Is Cooling Cool?

The choice between air-cooled and liquid-cooled in E2Ws is the question every engineering team faces when designing anything above the learner license category.

Published : August 22, 2024
1895 words

Table of Content

Early this month, some of our favorite motorcycle news outlets reported that Yamaha is developing an electric superbike.

We know that Yamaha has at least filed design patents pointing to a capable electric motorcycle with at least one full-faired variant. Let’s first examine what Yamaha has filed.

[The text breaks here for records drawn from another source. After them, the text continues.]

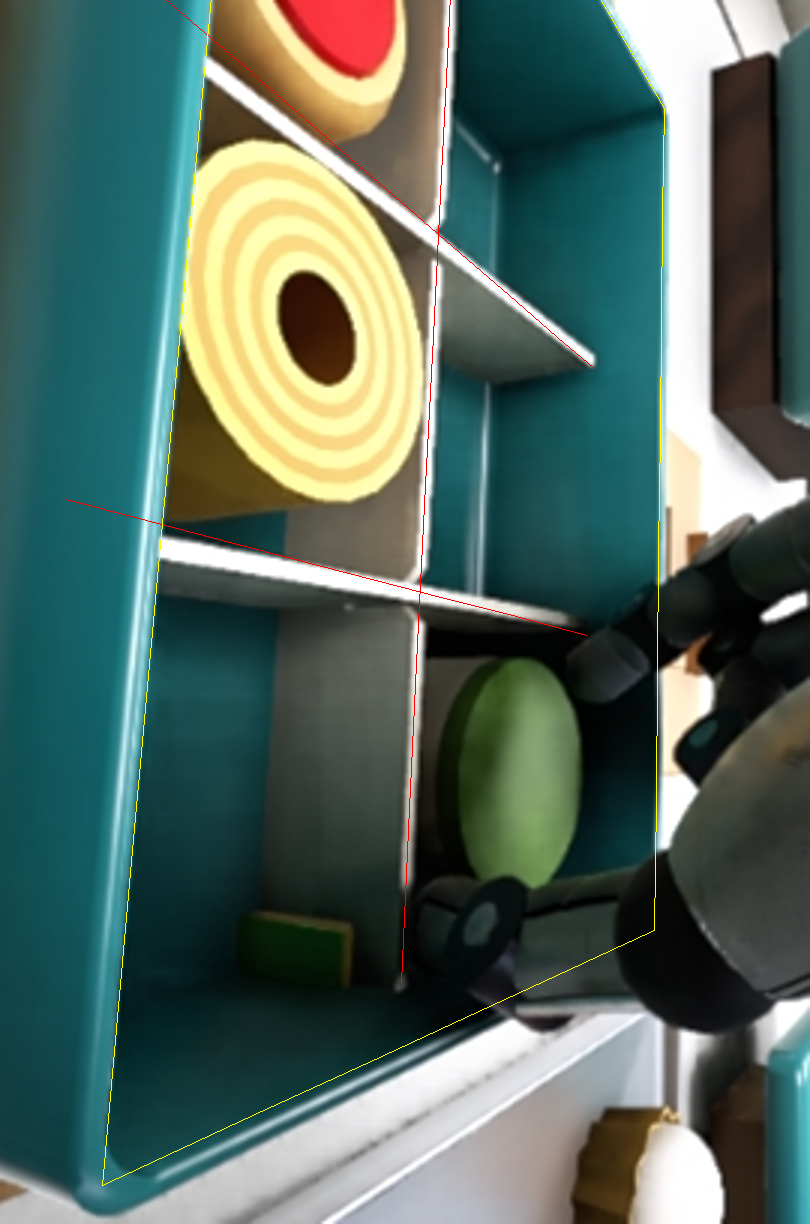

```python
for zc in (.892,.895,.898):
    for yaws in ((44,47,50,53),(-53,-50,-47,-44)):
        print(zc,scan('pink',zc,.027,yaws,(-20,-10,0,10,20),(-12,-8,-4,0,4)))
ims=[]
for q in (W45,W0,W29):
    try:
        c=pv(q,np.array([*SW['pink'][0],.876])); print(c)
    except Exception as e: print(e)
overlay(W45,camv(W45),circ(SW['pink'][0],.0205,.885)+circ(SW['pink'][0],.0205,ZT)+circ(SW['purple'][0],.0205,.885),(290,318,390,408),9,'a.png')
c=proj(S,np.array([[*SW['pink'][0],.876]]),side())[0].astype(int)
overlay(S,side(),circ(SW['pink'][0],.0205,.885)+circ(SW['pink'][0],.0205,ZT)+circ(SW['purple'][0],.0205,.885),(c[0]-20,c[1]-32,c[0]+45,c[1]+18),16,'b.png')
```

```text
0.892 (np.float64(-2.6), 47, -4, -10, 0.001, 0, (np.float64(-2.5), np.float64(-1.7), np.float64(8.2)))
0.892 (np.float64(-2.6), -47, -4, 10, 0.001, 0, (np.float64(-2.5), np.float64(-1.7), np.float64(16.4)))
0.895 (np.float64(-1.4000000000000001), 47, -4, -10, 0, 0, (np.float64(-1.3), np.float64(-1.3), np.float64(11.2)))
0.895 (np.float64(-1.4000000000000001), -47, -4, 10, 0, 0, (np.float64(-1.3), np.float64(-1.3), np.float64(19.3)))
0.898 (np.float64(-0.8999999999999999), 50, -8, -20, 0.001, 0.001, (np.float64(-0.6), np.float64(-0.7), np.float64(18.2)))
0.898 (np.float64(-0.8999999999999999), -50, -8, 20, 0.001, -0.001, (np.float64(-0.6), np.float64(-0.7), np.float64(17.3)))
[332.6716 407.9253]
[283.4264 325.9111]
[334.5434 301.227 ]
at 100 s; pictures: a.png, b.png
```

Yamaha electric sportbike patent drawing
Some stuff in the image above – 16: A pretty conventional trellis frame; 46: the motor is offset from the driveshaft, so there should be a two-stage reduction; 24: USD front; 34: mono-shock rear with an unusually high positioning due to the motor; 48: the inverter; 40: control electronics and BMS; 42: Onboard charger (under the seat); not numbered: a pretty large battery box with cooling fins
Yamaha electric sportbike style motorcycle patent illustration
Is this the electric R1? Will they call it the R1e? We know that Yamaha has also suggested at least one full-faired sports bike variant on the above platform.
Yamaha electric sportbike battery case and batteries patent drawing
The Focus of Yamaha’s patent is the battery box. Some stuff in the image above – 66 & 150: Grooves on the sides and the bottom for cooling; 126, 128, 130 & 132: the eight battery modules 142: bus-bars connecting modules

That battery pack is huge; we would not be surprised if it touches 20 kWh territory. That also means the battery pack will likely be a semi-structural member.

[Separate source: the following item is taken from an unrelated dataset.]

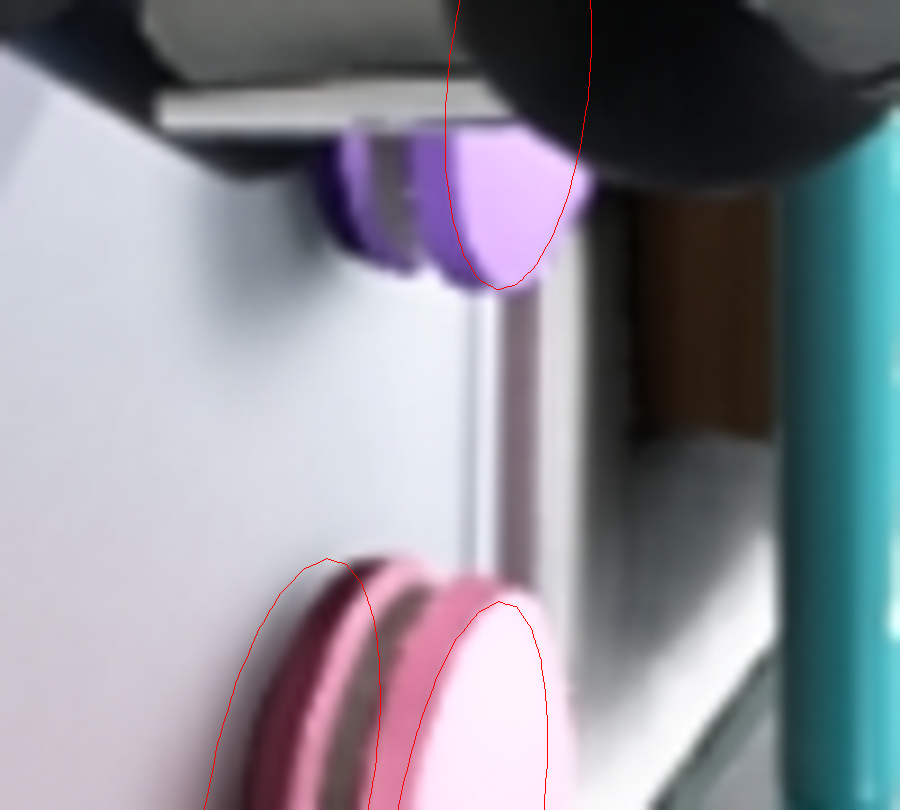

This brings us to the cooling part—such a large battery should be liquid-cooled. However, the cooling fins suggest some form of air cooling. Even the publications had a divided opinion—Cycle World noted this as an air-cooled battery. At the same time, Motorrad, which carried out a more detailed analysis, found water-cooling jackets around the pack.

Patent Electro R1
Water cooling jackets surround all the battery modules.

We would side with the Germans more in this analysis. Yamaha has formidable engineering capabilities. The brand already has powertrain capabilities, considering it supplies 35kW to 350kW electric motors to the electric car industry. With the battery patent, it has also indicated that it is finally ready to make a big move into performance electric motorcycles.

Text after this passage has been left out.